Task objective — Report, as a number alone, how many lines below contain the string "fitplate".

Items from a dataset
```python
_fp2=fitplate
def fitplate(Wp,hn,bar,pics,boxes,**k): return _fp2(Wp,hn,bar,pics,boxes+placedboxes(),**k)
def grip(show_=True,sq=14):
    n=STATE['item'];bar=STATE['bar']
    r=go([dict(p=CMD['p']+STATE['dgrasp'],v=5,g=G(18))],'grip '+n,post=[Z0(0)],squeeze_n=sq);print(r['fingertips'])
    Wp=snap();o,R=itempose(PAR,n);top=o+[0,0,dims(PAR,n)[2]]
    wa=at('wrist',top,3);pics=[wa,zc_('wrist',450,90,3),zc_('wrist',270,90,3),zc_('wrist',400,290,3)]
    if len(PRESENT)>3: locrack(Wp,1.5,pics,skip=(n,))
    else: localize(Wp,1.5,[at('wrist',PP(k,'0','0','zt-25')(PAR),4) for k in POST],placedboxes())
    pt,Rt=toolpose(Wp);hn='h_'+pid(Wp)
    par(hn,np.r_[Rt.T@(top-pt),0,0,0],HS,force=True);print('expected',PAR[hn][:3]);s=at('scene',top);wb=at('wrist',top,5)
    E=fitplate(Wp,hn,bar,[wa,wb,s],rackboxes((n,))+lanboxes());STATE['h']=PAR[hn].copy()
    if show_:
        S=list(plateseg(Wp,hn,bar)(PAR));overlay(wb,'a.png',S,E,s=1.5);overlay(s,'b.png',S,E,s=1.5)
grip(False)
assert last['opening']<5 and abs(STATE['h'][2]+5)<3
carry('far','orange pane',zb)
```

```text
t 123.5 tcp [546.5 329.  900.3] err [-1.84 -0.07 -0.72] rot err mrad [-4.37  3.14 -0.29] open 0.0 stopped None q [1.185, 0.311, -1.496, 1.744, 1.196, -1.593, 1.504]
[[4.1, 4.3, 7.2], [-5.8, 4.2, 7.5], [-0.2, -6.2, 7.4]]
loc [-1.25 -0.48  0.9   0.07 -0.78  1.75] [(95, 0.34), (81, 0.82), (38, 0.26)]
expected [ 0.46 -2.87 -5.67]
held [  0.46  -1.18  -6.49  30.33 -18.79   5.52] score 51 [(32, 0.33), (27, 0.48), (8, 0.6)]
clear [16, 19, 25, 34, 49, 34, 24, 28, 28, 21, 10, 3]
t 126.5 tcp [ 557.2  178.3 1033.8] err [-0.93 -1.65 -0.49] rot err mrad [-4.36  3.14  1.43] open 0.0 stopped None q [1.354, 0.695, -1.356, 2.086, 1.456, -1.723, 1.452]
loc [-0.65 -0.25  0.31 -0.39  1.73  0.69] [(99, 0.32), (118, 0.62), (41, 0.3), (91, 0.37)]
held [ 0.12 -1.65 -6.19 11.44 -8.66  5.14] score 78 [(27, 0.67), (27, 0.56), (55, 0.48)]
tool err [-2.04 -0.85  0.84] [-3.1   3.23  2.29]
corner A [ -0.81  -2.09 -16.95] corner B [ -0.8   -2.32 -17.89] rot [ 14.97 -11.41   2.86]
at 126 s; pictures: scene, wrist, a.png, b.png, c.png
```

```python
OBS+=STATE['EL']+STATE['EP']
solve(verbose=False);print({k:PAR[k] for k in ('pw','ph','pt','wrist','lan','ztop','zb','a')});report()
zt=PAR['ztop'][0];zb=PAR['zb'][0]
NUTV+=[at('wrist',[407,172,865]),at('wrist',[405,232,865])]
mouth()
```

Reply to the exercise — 3